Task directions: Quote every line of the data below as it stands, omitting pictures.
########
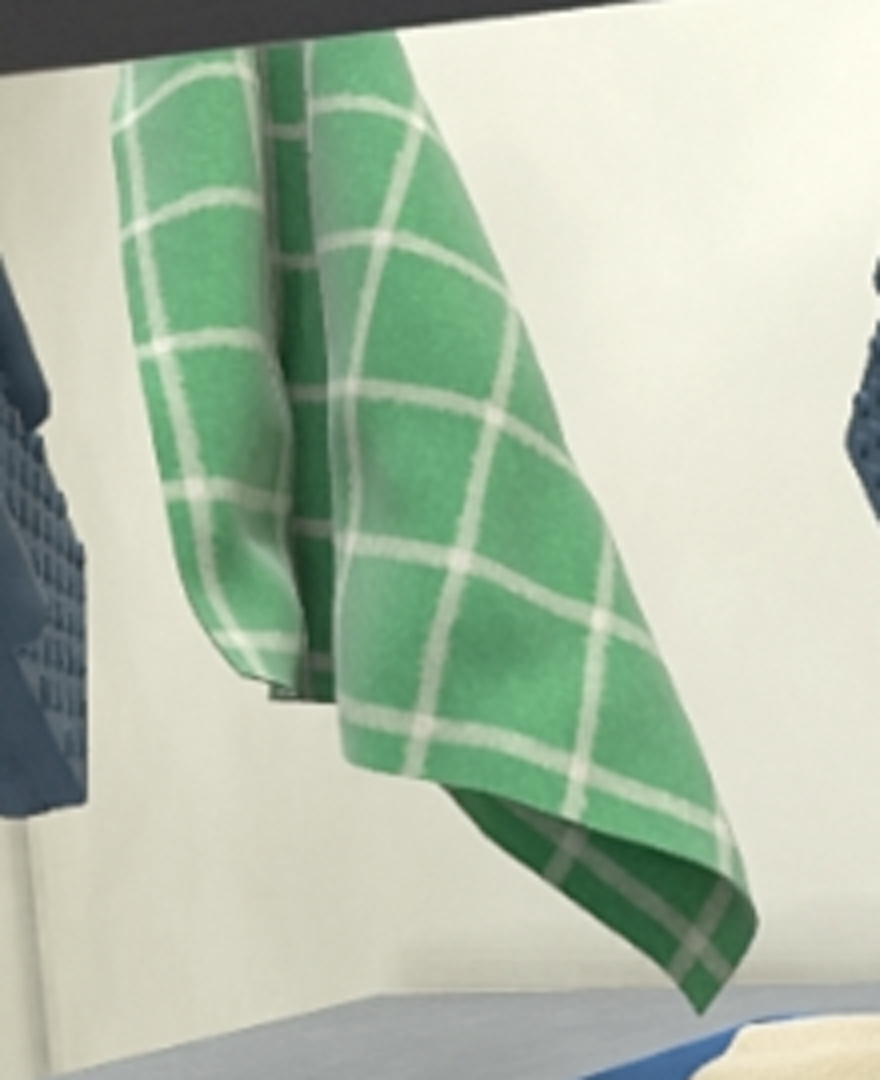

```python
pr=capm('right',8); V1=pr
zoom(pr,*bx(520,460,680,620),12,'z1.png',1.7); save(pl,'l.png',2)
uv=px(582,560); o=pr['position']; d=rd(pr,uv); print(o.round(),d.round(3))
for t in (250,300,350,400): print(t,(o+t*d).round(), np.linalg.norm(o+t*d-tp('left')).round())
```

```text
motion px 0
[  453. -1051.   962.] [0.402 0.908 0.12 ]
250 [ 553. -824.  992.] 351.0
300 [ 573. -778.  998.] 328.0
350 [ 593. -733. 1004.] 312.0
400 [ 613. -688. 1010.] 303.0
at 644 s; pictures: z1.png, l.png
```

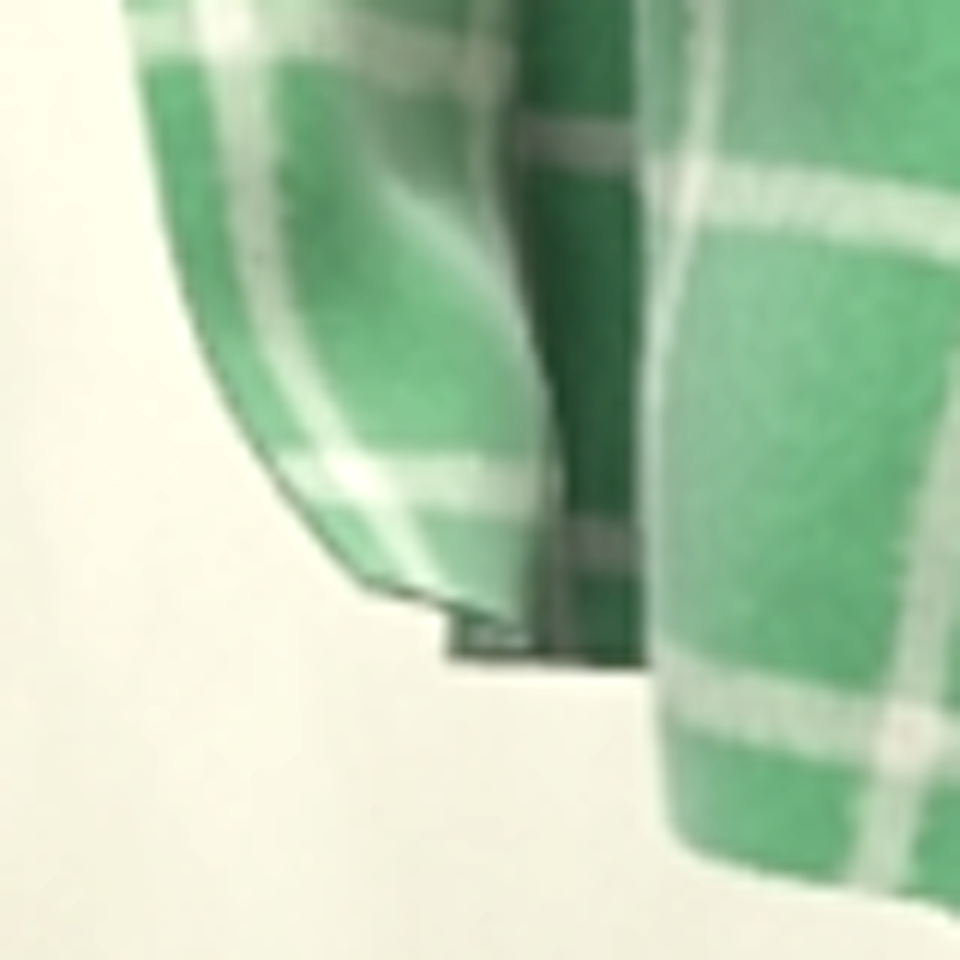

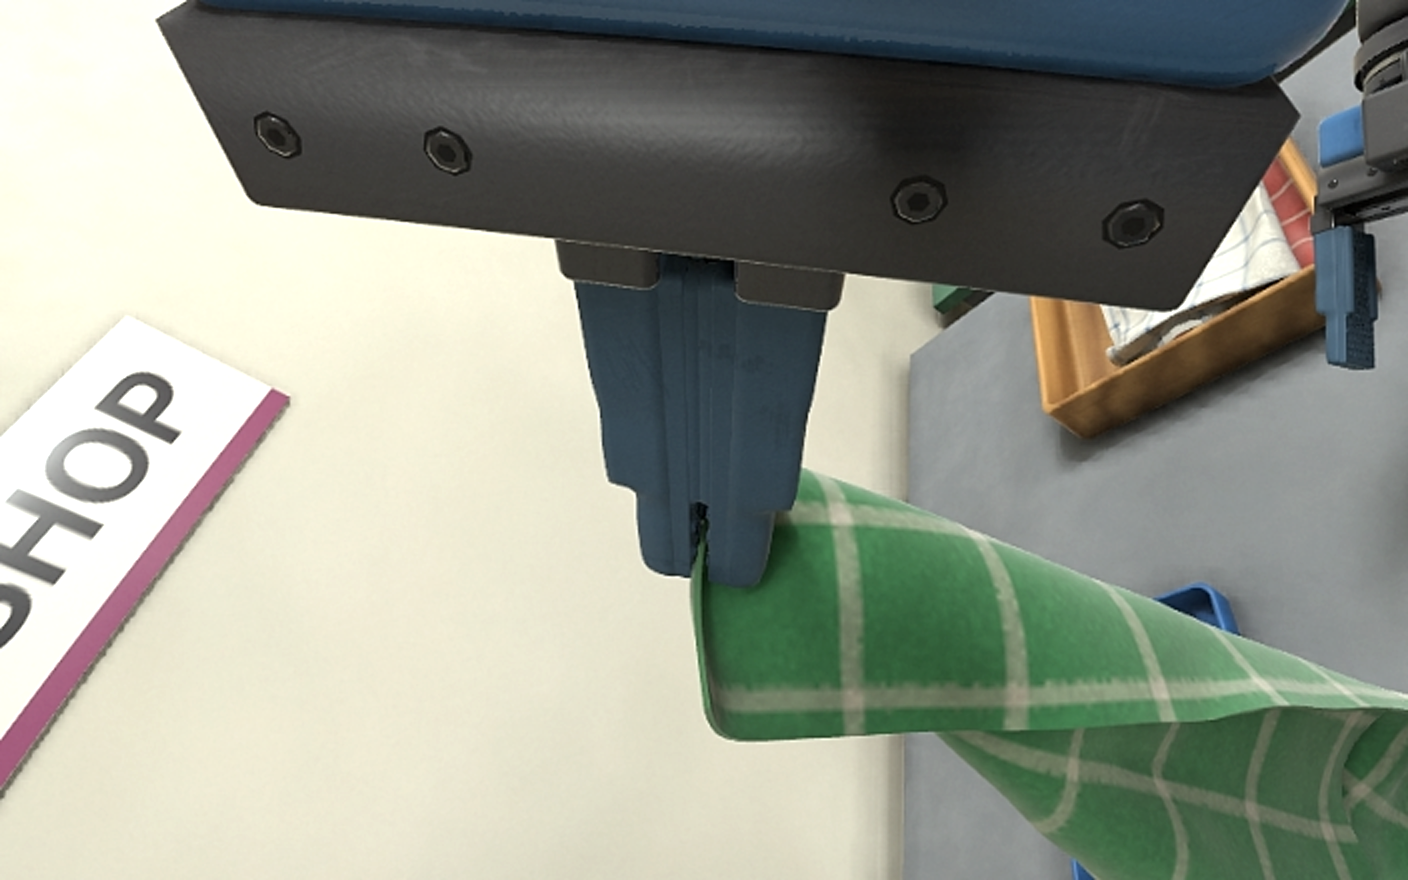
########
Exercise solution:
```python
pr=capm('right',8); V1=pr
zoom(pr,*bx(520,460,680,620),12,'z1.png',1.7); save(pl,'l.png',2)
uv=px(582,560); o=pr['position']; d=rd(pr,uv); print(o.round(),d.round(3))
for t in (250,300,350,400): print(t,(o+t*d).round(), np.linalg.norm(o+t*d-tp('left')).round())
```

```text
motion px 0
[  453. -1051.   962.] [0.402 0.908 0.12 ]
250 [ 553. -824.  992.] 351.0
300 [ 573. -778.  998.] 328.0
350 [ 593. -733. 1004.] 312.0
400 [ 613. -688. 1010.] 303.0
at 644 s; pictures: z1.png, l.png
```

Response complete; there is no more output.